4.2.1. RCNN and BA-RCNN Architecture

The CNN architecture for predicting the percent of porosity is composed of 22 layers with one input layer, five convolutional layers, five rectified linear unit layers, five batch normalization layers, four average pooling layers, one fully connected layer, and one regression layer.
The input layer is represented by a matrix with height by width size (650 × 630). It contains pixel brightness values between 0 for black regions to 255 for white regions. The convolutional layers contain filters represented by weight matrix slide along the pixel brightness matrix using a special dot product to create a feature map matrix [30]. The rectified linear unit layer comes after each convolutional layer to increase the effectiveness and speed of the training by maintaining positive values and mapping negative values to zero [31]. In addition, the batch normalization layer comes after each convolutional layer as a supplement layer mitigating the overfitting risk [32]. Pooling layers are used between the convolutional layers for output dimensionality reduction [33] without losing the important image features, which helps in minimizing the computational time. Regression and fully connected layers are the output layers that show the predicted percentage of pores.

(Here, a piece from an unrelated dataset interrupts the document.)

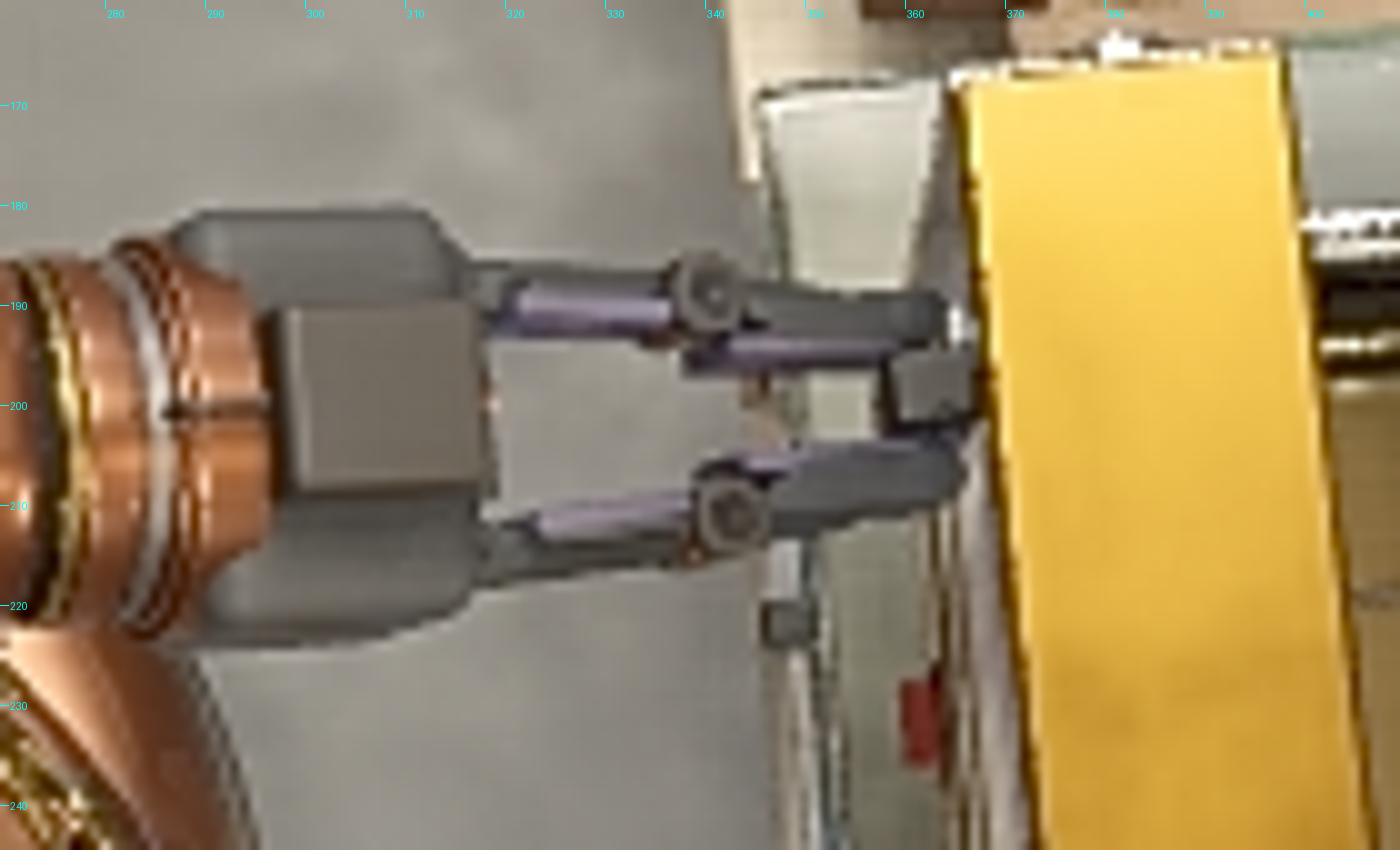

The normal number of convolutional layers to start is between two to three layers with a filter size of 3 × 3 or 5 × 5 as advised in [31], CNN was designed with five convolutional layers with four average pooling layers in between, with the number of filters ranging between 8 for the first layer and 128 for the last one. Each layer has twice the number of filters of the previous layer [34]. The filter size is 5 × 5, the section depth is 3, and the padding that detects the image edges is set as ‘same’, so the padding size is automatically calculated at the training time, producing output size equivalent to input size when the stride (number of pixel shift) is one.
The pooling type is ‘average’ which takes the average presence of the feature, while the max pooling layer takes the most activated feature, so the average pooling is used with light background and max pooling is better with dark background [35], the default size of pooling layer is 2 × 2 [30], but it yielded high computational cost since the image input size is big (650 × 630). The size was changed to 4 × 4 with a stride value of 4 to minimize the training time.

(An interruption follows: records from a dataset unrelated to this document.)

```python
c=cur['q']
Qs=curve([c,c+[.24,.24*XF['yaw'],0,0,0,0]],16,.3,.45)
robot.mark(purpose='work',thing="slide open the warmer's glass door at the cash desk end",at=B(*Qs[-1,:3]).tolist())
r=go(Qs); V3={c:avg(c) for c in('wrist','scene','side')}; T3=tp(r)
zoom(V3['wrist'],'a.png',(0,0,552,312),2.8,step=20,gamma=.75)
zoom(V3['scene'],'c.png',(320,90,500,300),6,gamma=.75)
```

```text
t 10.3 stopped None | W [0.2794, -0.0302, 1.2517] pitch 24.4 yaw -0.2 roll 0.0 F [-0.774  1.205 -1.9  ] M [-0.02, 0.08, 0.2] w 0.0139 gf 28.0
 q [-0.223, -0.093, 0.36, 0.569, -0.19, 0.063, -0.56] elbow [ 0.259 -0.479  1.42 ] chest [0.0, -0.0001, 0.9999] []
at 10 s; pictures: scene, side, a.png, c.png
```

CNN was trained using SGDM, which is the most common training algorithm [32]. The default values for this algorithm are an initial learning rate of 0.01, a momentum of 0.9, a regularization of 1 × 10−4, and the maximum number of epochs is 20, as presented in [36]. After applying some experiments and monitoring the validation accuracy, the momentum was changed to 0.8, and with regularization became 1 × 10−10.

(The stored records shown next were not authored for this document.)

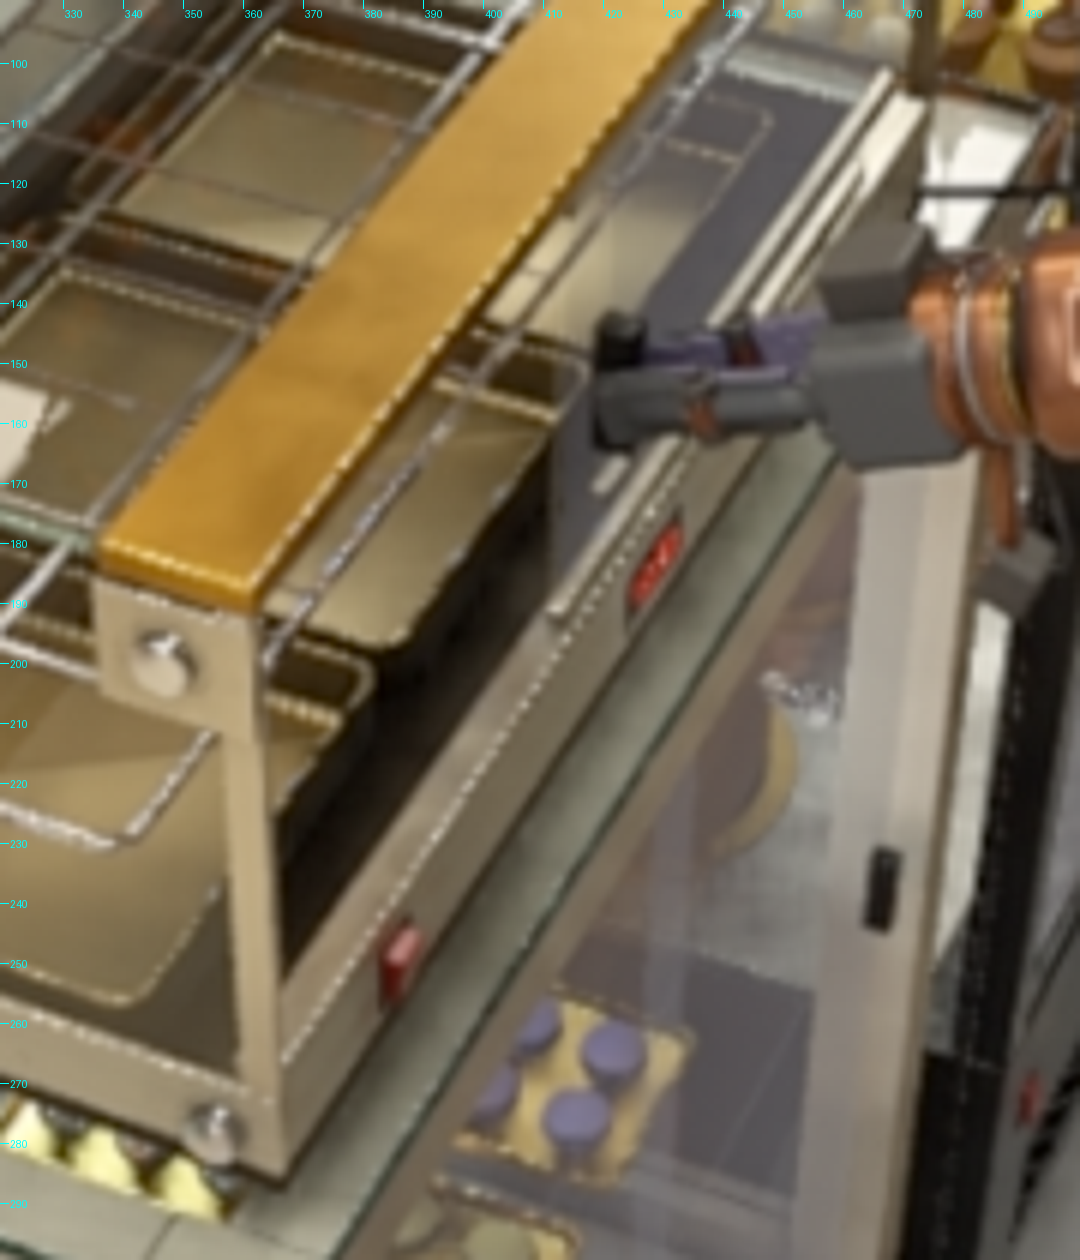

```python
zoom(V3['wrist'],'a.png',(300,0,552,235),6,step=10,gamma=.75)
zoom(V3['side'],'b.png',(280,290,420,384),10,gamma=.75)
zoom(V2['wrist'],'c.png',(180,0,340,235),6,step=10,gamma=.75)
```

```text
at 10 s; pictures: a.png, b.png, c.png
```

The RCNN algorithm will train the artificial porosity images of the SLM part to predict the percent of porosity without the need for subjective difficult threshold determination to convert the single slice to a binary image, as mentioned in [21].
The hybrid algorithm (BA-RCNN) uses BA to optimize the parameter values for section depth that controls the network depth, the initial learning rate that is used for features learning, the momentum that performs the hyperparameters update and regularization that prevents overfitting [37] to reach the minimum prediction error on the validation set.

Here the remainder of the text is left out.